Altman Z-score
The Z-score formula for predicting bankruptcy was published in 1968 by Edward I. Altman, who was, at the time, an Assistant Professor of Finance at New York University. The formula may be used to predict the probability that a firm will go into bankruptcy within two years. The Altman Z-score (and all similar models) have the following characteristics:
1.It was developed by using a statistical methodology to distinguish between two groups of companies – bankrupt and non-bankrupt. These groups were of equal size.
2.The statistical methodology created two groups (or grades). Companies scoring below a “cutoff point” were classified as bad. Those scoring above the “cutoff point” were classified as good. However, there were classification errors, and some companies were misclassified. The cutoff point between the two groups resulted in:
a) Some bankrupt companies having scores above the cutoff point.
b) Some non-bankrupts having scores below the cutoff point.
3.Altman (and some other model builders) identified 3 zones on the scale of his published model:
a) Good, i.e., no bad companies were classified as good.
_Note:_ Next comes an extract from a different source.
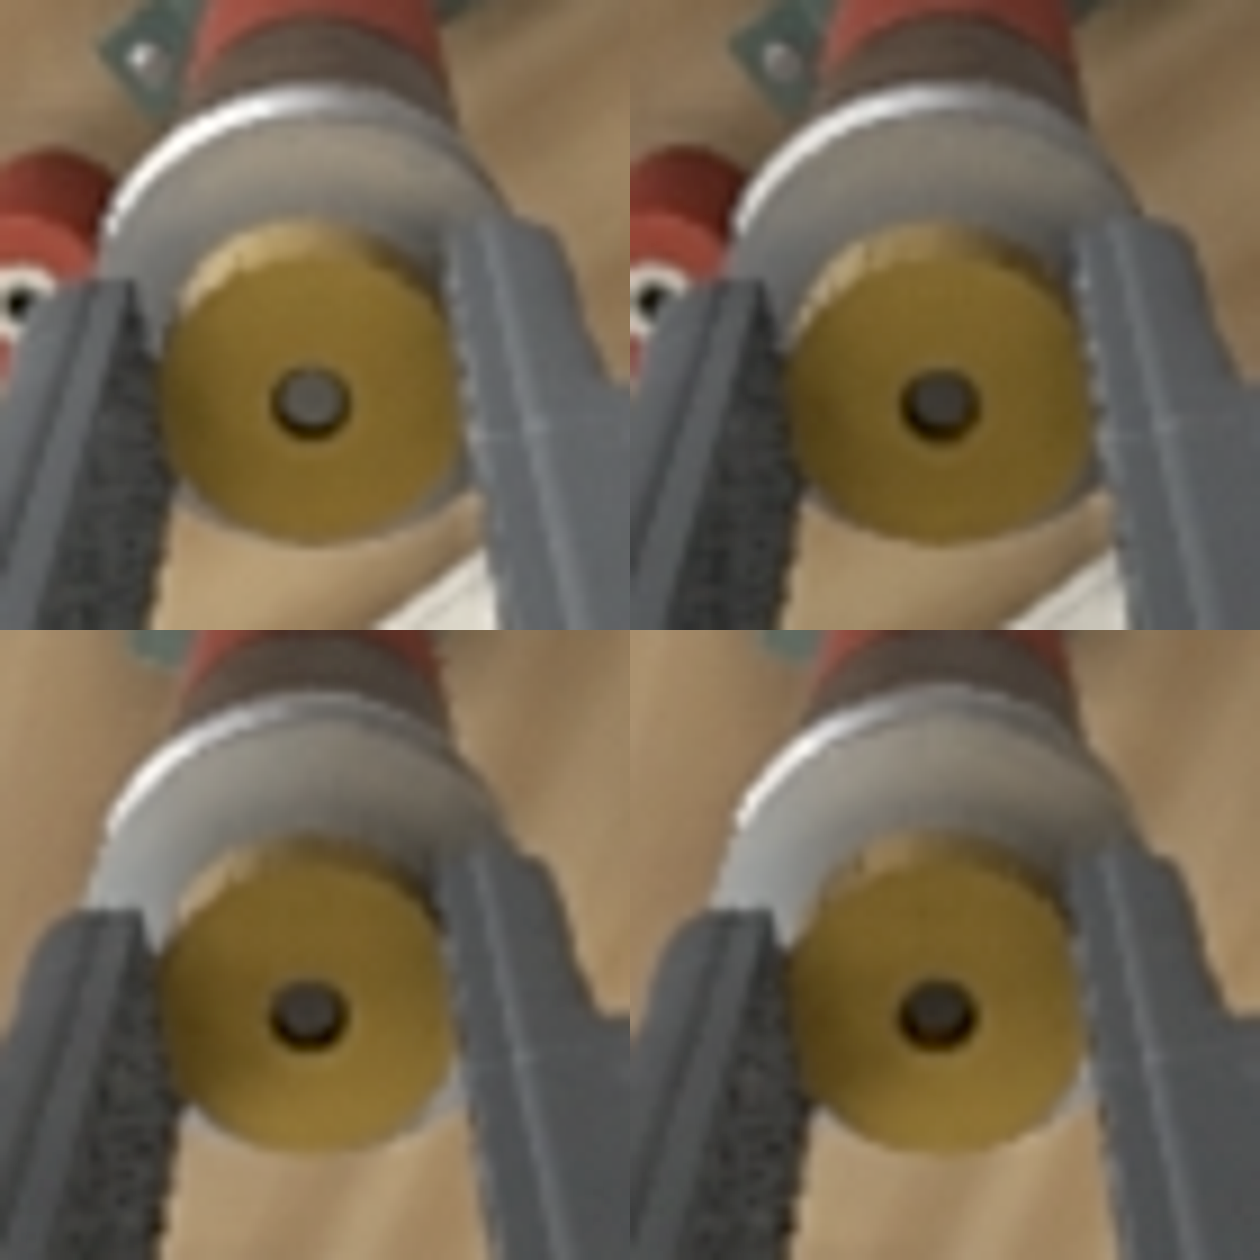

b) Bad, i.e., no good companies were classified as bad.
c) Zone of Ignorance, i.e., an area between the good and bad companies which included all the test sample classification errors.
4.The result is what appears to be a simple three signal result: red, yellow and green lights.
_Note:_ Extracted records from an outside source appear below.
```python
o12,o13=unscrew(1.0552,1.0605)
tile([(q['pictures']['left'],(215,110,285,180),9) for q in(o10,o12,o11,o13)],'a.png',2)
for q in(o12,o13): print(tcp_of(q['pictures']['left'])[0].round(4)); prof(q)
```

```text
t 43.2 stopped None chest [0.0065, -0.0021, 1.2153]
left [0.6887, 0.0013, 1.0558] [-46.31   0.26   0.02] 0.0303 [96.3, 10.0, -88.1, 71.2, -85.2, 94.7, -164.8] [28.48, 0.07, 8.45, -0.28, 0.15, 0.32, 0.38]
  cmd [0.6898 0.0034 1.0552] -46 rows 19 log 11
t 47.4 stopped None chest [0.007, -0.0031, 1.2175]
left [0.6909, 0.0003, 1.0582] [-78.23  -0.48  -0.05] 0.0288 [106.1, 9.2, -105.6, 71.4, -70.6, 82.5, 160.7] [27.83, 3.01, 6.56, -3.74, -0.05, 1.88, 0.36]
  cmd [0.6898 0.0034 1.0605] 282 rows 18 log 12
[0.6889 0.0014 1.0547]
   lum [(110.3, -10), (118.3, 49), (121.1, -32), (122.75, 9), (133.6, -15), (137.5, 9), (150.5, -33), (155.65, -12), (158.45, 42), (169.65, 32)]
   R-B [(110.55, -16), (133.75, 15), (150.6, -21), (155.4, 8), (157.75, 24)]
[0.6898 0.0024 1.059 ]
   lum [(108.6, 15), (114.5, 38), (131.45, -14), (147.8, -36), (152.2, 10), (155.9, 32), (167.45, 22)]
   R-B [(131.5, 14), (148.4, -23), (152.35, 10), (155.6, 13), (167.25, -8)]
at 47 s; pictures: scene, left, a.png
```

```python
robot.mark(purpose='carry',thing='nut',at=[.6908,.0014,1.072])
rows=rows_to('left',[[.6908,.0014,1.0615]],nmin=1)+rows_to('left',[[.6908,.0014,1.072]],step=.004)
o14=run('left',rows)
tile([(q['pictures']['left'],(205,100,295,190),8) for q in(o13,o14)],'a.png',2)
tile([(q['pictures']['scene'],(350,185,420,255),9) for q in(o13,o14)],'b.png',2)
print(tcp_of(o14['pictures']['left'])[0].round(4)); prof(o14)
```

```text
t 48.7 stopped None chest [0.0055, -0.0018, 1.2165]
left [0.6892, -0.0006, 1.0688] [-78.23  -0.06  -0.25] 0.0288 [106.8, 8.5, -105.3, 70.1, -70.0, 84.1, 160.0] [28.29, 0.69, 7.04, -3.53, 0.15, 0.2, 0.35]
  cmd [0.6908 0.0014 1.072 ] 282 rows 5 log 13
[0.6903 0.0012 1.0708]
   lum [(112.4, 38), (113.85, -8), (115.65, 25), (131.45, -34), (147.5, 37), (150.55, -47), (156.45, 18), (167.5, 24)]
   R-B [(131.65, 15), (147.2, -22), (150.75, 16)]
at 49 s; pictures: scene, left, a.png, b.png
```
How ZETA® credit system addresses these problems:
1.It provides context for a score in several ways:
a) Reports provide percentile rankings relative to the universe of public companies and relative to the public companies in like SIC codes.
b) Reports provide an indication of how the company fits in the public bond rating scale.
c) Reports provide estimates of default probabilities associated with scores.
2.The probability of default can be used in various financial modeling applications:
a) Estimating the appropriate risk premium in commercial lending.
b) Estimating the appropriate discount in publicly traded bonds.
c) Modeling the credit limit in trade credit applications.
d) Calculating the incremental expected cost associated with individual suppliers.
3.These characteristics are independent of the assumptions that were made in the original test sample and amount to extensive holdout experience.
4.Because we understand the spectrum of credit quality, we know how to customize decision rules such as:
a) “Accept only if the company is investment grade.”
b) “Reject the customer if the expected default rate is greater than 5%.”
c) “Find a replacement supplier if the expected cost (due to possible failure) is 20% higher than the contractual cost.”